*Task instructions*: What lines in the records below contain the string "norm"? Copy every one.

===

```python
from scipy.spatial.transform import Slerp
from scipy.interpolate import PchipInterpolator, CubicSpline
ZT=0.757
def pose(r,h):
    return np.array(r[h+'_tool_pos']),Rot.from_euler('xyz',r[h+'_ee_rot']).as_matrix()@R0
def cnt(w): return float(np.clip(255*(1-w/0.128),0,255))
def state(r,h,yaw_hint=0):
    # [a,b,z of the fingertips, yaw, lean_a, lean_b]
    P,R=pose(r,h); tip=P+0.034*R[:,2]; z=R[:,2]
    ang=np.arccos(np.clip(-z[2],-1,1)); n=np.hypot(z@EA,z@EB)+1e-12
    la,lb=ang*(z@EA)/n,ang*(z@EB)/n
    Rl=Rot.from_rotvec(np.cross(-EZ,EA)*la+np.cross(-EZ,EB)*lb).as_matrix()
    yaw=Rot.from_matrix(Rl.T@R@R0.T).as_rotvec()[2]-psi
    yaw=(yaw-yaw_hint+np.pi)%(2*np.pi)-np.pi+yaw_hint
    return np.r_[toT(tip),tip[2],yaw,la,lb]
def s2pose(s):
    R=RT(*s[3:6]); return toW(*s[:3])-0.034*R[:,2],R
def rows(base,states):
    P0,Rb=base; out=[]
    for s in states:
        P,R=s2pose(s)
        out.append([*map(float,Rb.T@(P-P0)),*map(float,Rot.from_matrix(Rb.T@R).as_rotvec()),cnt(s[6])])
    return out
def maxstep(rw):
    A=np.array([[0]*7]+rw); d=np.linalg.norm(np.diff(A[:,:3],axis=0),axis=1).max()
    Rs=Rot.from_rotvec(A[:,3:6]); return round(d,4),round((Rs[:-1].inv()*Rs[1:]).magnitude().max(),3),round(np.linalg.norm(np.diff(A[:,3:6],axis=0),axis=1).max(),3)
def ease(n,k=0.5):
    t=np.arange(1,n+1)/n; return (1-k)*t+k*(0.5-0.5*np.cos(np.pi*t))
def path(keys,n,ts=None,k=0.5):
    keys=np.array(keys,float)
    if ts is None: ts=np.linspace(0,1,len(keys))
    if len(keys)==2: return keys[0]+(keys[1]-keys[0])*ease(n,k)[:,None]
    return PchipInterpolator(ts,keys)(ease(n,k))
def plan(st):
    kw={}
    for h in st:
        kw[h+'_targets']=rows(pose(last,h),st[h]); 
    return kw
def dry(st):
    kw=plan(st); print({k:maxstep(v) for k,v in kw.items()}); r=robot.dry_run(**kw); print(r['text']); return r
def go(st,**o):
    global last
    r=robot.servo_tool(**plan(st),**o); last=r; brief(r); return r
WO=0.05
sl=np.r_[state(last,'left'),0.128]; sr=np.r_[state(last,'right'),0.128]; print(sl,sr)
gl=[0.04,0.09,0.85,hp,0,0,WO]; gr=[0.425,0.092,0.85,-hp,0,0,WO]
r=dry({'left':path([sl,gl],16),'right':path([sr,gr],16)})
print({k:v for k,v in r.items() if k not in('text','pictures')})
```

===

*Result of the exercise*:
    A=np.array([[0]*7]+rw); d=np.linalg.norm(np.diff(A[:,:3],axis=0),axis=1).max()
    Rs=Rot.from_rotvec(A[:,3:6]); return round(d,4),round((Rs[:-1].inv()*Rs[1:]).magnitude().max(),3),round(np.linalg.norm(np.diff(A[:,3:6],axis=0),axis=1).max(),3)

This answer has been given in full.